Зона сумерек - Страница 54
— Вас сопровождать, или… — Справлюсь, — ответил Колобок, пожимая плечами, — да и потом, все равно без присмотра не оставите. Только не говорите мне, что у вас на вахте "кабельного телевидения" нет.
— Не скажу, — без улыбки отозвался охранник, — есть телевизор. Только оружие все равно попрошу сдать. На выходе получите. Сами понимаете, инструкция.
Колобок еще раз пожал плечами и расстался с плоским, компактным «Вальтером».
Камера заключенного 1056 находилась на минус втором этаже. Это означало, что надо пройти весь первый этаж до конца коридора, выкрашенного зеленой краской, с молочно-белыми лампами дневного света и однообразными рядами дверей, и по узкой лестнице спуститься еще на два этажа вниз. Пять минут туда, пять — обратно, минут десять — на разговор. Документы оформлять не придется, достаточно устного распоряжения Мозалевского…
Колобок шел, а в голове, словно лента видеопленки, склеенная в кольцо, крутились кадры банкета в «Баварии»: Столы буквой «П», хрустящие скатерти, запотевшее стекло массивных емкостей с жидкостью янтарной, солнечной, жидкостью темно-коричневой, даже на вид — вязкой и жидкостью прозрачной как слеза.
Мелькали лица, насквозь знакомые, на которых он давно научился читать малейшие оттенки настроения. Мешхарцы изображали дипломатическое недовольство, но втайне, Колобок мог поклясться в этом, были даже довольны инцидентом, он давал им долгожданный повод разместить на территории Халибада пару-тройку подразделений типа «Дельта» или «Смерч». А это было ни к чему, совсем ни к чему, тем более сейчас.
"Народ нас не поймет", выразился Пузо, и на этот раз он был стопроцентно прав, что с ним, хоть редко, но случалось.

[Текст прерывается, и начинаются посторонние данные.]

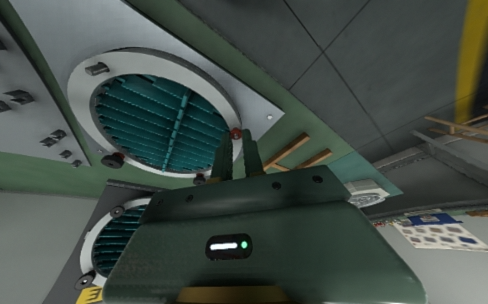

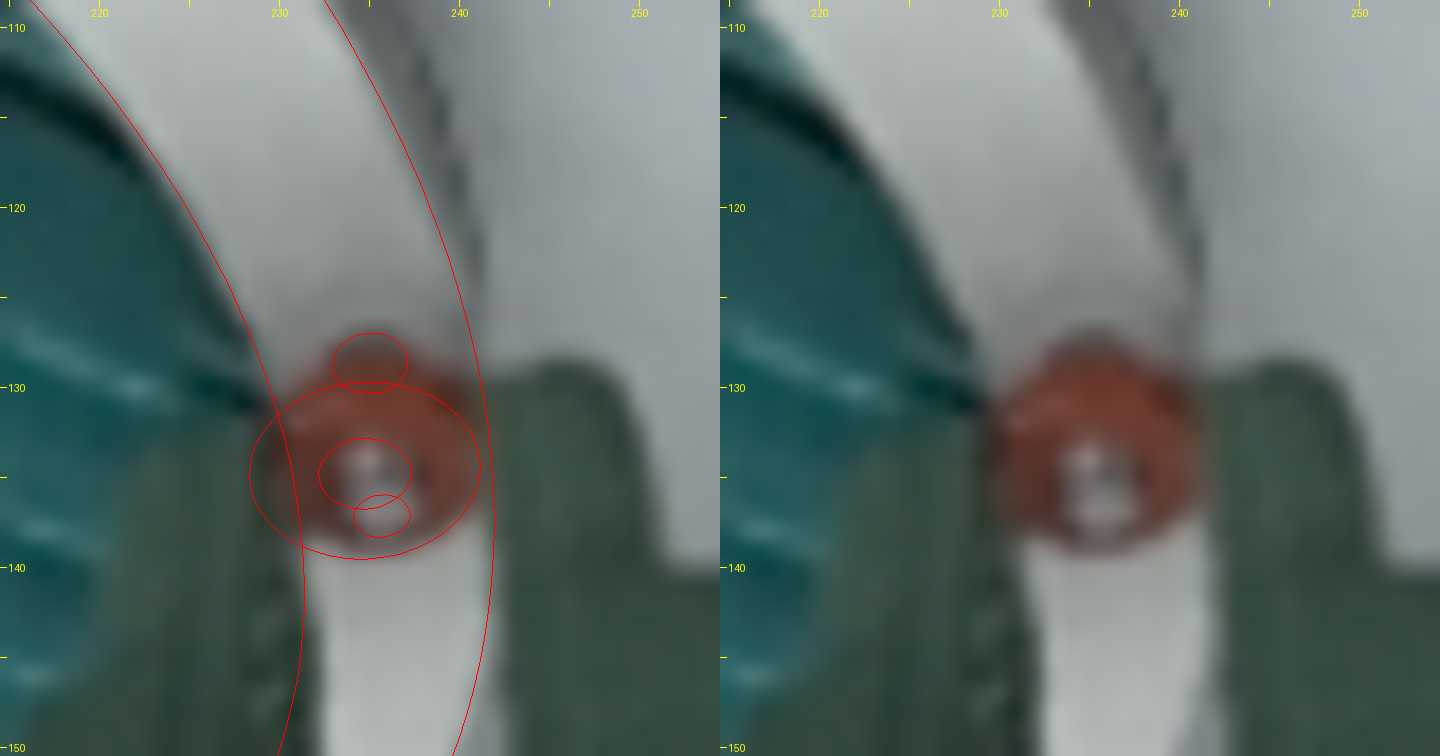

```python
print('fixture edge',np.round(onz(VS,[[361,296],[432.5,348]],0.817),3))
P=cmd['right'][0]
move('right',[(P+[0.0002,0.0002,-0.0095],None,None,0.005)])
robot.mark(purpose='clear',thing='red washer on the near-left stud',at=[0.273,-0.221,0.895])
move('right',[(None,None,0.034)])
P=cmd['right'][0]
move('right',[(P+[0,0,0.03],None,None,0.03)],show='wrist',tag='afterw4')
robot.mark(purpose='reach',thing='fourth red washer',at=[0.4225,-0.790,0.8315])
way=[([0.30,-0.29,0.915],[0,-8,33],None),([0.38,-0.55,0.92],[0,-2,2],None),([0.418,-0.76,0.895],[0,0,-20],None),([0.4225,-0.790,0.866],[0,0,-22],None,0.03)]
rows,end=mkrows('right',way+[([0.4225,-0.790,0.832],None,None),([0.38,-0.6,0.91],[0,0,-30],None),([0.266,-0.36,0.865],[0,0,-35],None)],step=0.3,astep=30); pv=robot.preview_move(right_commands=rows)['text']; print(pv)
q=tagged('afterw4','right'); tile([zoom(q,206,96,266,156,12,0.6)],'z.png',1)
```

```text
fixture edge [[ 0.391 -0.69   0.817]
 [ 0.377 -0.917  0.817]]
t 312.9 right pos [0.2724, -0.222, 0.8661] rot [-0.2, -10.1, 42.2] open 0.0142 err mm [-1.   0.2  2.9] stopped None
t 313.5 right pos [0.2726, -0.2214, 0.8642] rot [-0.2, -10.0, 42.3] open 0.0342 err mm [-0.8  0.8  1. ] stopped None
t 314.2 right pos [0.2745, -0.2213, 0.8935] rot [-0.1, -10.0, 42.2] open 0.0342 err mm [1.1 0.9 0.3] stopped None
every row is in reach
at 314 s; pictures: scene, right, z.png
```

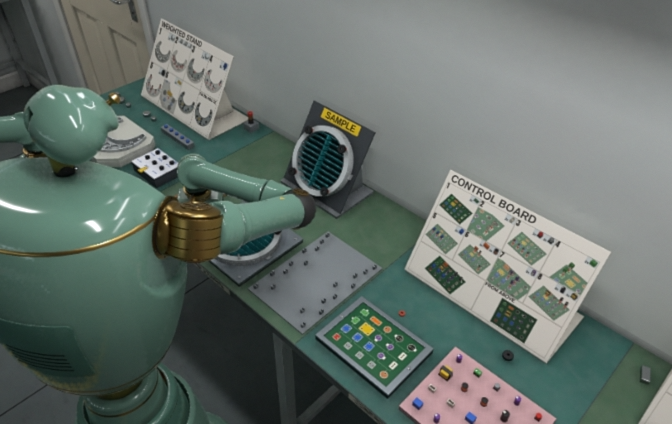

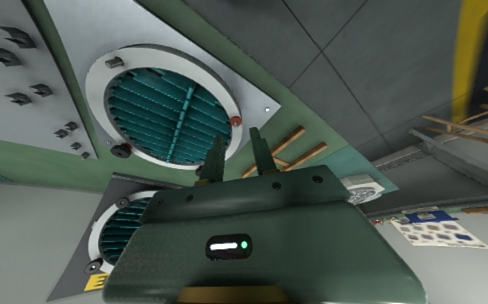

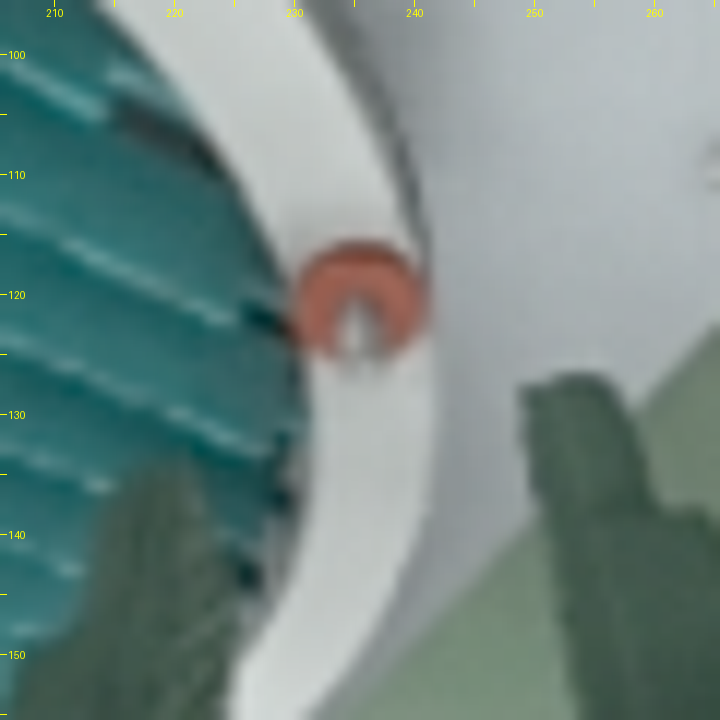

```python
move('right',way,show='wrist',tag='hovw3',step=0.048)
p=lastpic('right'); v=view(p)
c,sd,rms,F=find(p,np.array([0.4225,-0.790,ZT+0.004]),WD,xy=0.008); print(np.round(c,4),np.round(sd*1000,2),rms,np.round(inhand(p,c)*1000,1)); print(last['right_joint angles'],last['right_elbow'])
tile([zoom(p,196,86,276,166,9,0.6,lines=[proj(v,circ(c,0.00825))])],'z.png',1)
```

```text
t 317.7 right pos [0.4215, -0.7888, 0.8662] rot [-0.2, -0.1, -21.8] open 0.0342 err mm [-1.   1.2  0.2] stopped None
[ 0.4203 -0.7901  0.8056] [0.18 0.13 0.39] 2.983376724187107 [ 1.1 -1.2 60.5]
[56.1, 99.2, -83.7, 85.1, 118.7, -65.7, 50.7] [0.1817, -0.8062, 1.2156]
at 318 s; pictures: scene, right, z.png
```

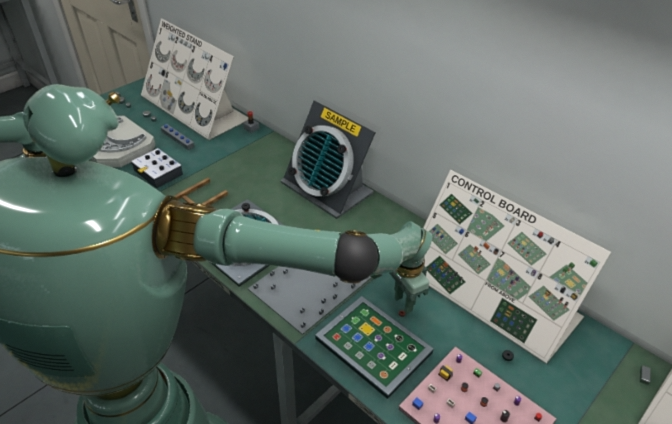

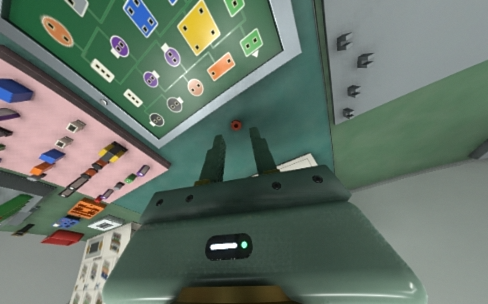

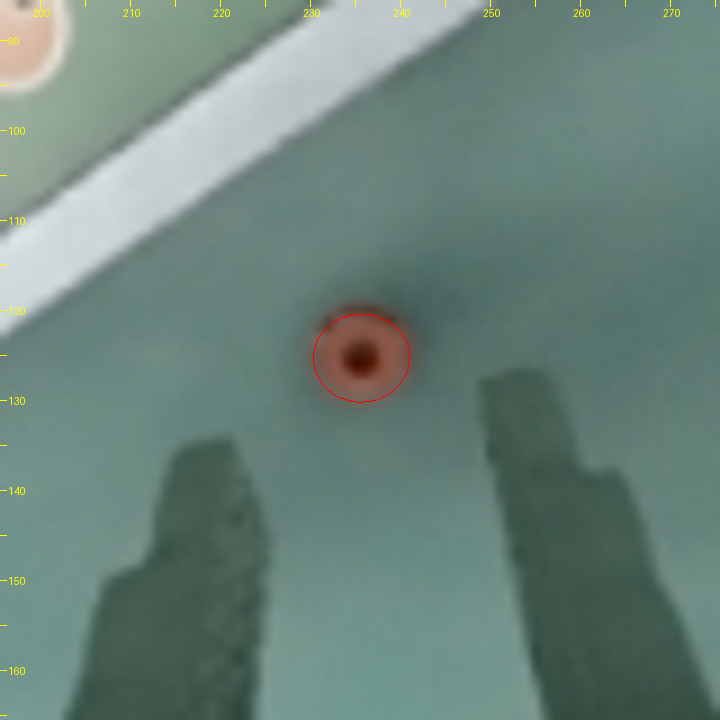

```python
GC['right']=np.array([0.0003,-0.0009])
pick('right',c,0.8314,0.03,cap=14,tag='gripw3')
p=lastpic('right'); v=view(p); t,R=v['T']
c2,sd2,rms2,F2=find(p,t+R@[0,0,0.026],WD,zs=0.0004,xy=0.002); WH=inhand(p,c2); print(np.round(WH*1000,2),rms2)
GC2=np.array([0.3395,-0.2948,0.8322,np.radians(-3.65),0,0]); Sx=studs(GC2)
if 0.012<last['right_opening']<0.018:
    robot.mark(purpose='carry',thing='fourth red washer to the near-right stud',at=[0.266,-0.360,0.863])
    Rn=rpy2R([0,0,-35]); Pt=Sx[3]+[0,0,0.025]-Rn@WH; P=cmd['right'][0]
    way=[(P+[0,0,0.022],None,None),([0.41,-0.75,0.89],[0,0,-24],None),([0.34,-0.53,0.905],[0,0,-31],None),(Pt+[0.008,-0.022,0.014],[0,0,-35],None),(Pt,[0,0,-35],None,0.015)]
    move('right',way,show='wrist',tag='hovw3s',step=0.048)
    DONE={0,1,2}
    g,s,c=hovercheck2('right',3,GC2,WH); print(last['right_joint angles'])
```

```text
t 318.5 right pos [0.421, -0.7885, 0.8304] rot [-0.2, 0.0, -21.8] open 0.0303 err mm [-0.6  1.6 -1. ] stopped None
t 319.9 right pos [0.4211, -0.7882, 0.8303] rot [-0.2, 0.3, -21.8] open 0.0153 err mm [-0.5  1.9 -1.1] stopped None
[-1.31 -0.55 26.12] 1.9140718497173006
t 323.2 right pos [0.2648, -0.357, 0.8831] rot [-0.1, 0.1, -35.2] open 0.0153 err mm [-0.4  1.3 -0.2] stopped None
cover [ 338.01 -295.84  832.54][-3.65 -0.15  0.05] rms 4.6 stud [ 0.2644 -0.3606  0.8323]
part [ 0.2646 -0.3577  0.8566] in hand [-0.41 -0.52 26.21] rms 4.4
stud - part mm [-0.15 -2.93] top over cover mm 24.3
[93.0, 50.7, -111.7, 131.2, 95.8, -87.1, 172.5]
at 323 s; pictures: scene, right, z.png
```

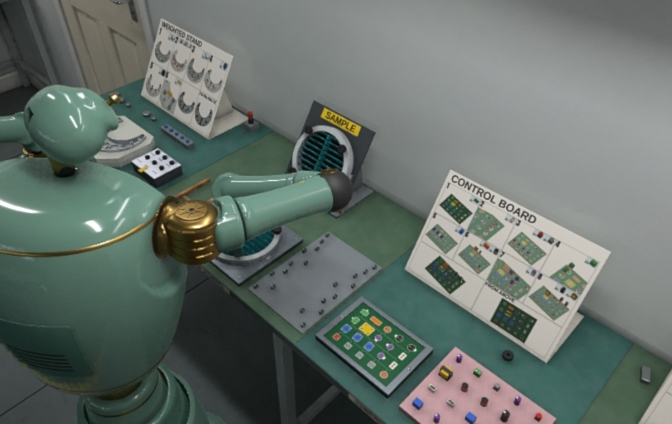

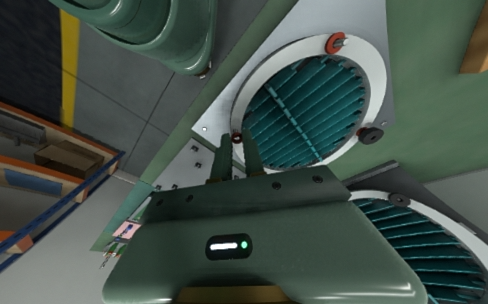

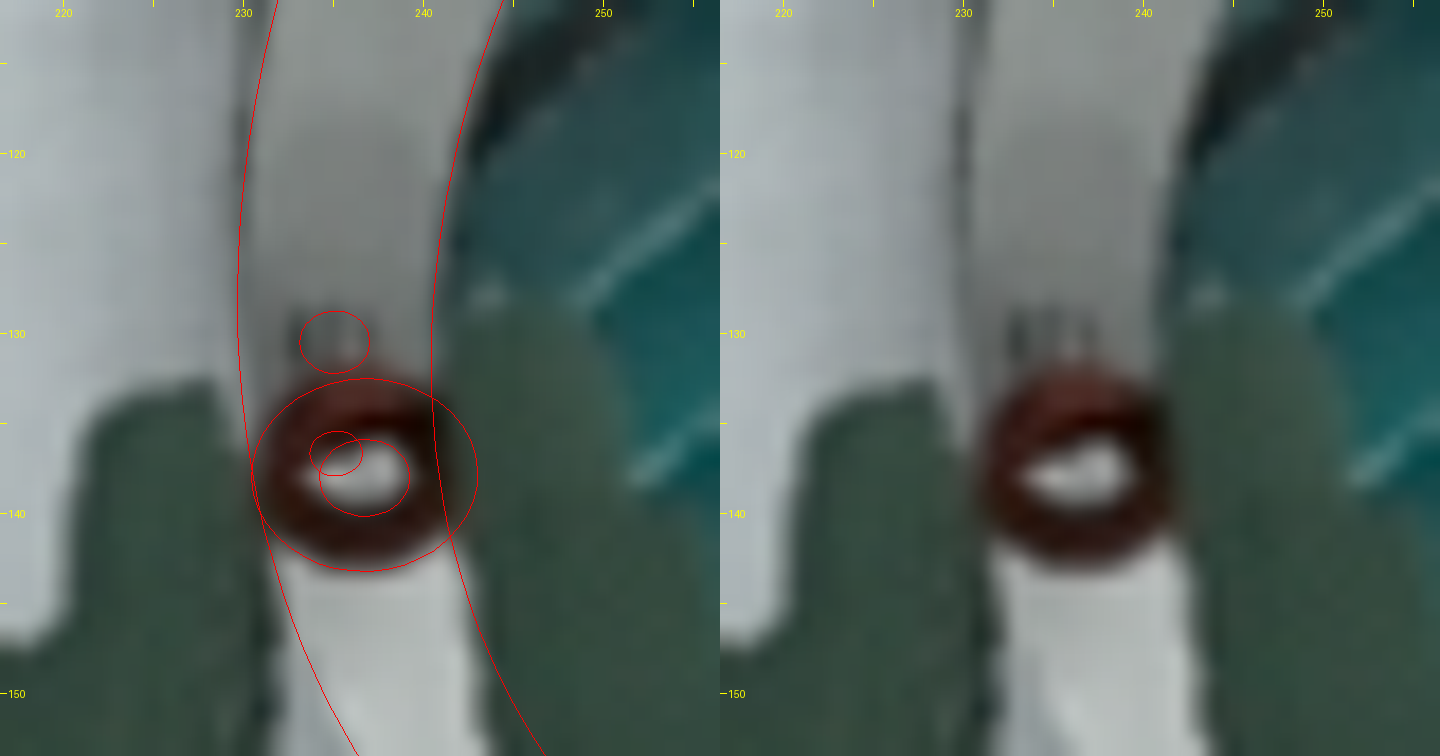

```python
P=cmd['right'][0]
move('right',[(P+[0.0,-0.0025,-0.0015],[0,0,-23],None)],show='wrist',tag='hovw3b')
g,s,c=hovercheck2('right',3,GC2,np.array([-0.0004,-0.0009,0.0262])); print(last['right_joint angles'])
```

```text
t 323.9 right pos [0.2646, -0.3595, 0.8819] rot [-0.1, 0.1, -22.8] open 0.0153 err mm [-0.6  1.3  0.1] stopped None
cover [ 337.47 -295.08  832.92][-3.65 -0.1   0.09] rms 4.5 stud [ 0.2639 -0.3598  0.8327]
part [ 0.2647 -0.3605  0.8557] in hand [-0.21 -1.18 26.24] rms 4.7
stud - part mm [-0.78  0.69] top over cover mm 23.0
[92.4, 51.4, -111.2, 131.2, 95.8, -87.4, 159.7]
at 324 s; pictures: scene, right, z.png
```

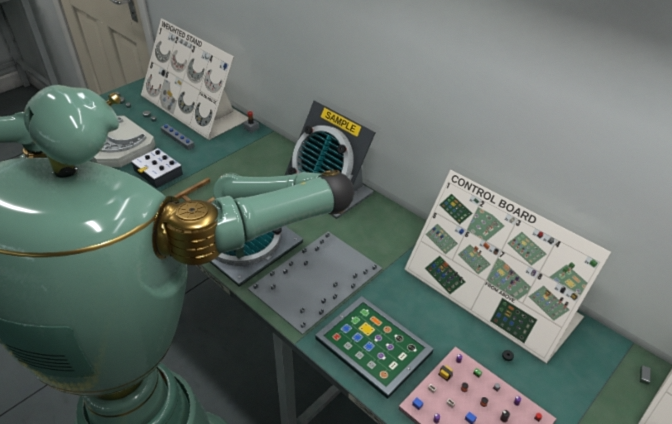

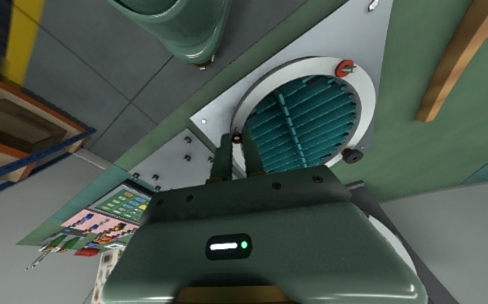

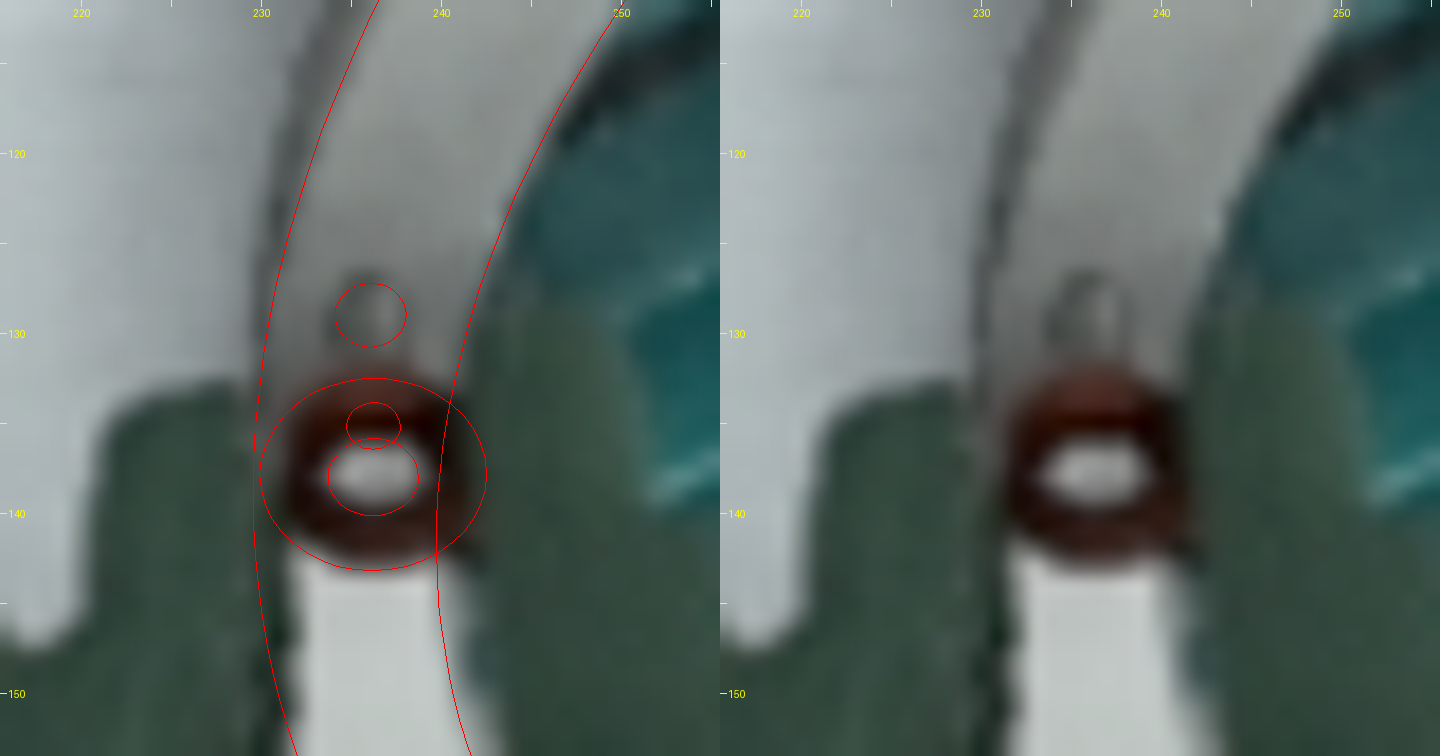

Алаты и сартэки не терпели друг друга даже из вежливости. К тому же оба народа практиковали кровную месть. Ой, не стоило подливать бензина в этот костер, он и так горел хорошо. Но главное было даже не в этом. Главное было в другом, и об этом главном пока знали всего три человека. И еще, возможно, Мозалевский…
Упрек Розали Логан задел Колобка больнее, чем он думал. "Белая таможня" по сути кормила город. Но иначе сейчас было нельзя. Любой ценой не пустить соседей на постоянное проживание… Сохранить тайну как можно дольше.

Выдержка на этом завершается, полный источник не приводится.